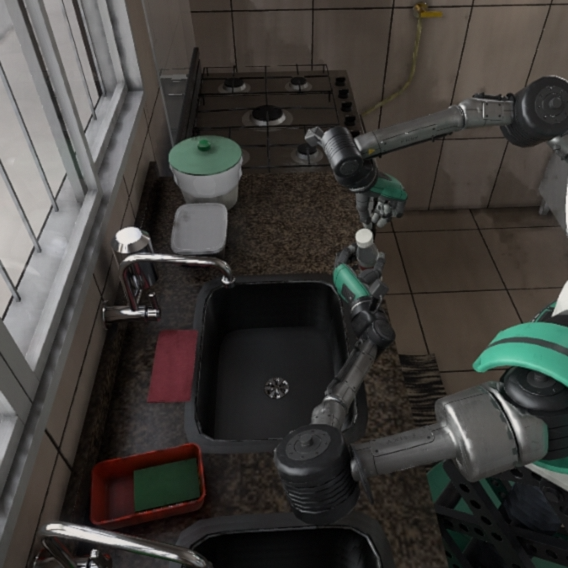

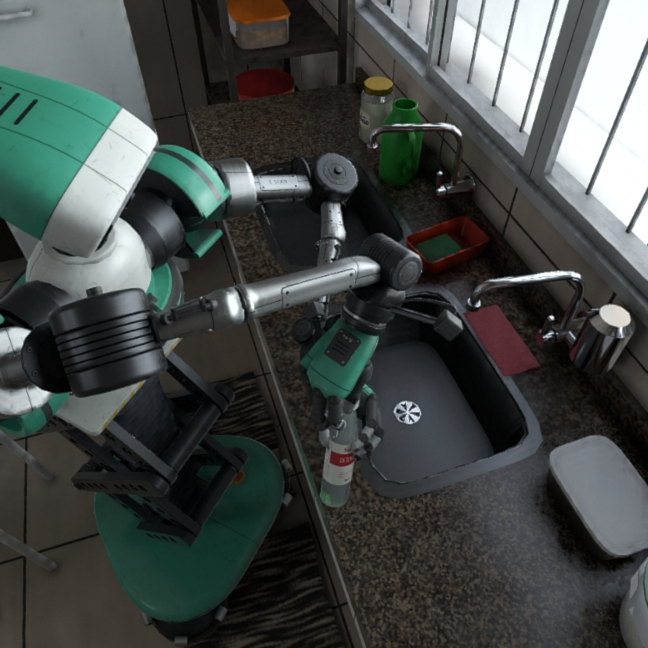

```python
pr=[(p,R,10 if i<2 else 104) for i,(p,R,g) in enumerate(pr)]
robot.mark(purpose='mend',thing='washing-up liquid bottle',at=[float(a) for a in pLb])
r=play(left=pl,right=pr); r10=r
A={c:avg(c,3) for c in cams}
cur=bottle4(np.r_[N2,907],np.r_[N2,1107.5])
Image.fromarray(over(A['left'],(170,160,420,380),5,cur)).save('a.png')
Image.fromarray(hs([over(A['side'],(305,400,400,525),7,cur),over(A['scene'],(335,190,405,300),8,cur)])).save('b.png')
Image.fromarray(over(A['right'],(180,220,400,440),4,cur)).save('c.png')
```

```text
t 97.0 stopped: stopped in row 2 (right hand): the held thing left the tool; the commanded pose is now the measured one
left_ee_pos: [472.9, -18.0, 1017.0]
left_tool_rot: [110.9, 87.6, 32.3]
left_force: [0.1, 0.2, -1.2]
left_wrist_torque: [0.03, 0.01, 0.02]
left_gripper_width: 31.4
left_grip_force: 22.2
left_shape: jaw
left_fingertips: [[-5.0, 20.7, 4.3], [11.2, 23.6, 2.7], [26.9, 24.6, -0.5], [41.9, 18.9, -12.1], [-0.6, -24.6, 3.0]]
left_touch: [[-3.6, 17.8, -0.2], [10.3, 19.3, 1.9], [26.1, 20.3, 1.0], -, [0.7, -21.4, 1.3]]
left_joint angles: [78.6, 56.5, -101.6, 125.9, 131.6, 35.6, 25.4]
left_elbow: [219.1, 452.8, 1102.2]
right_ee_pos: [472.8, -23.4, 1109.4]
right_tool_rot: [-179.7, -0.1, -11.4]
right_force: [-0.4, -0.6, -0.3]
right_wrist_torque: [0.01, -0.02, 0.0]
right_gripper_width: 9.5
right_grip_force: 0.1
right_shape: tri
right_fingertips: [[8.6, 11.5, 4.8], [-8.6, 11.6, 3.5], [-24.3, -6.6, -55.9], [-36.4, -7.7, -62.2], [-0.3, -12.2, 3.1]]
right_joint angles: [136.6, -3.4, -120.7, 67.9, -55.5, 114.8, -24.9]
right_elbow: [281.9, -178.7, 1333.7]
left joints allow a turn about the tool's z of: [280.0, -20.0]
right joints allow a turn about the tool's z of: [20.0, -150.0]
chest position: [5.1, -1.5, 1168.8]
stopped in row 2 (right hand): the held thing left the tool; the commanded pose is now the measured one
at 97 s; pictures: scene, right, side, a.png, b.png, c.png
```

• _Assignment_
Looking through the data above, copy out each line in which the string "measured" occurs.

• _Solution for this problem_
t 97.0 stopped: stopped in row 2 (right hand): the held thing left the tool; the commanded pose is now the measured one
stopped in row 2 (right hand): the held thing left the tool; the commanded pose is now the measured one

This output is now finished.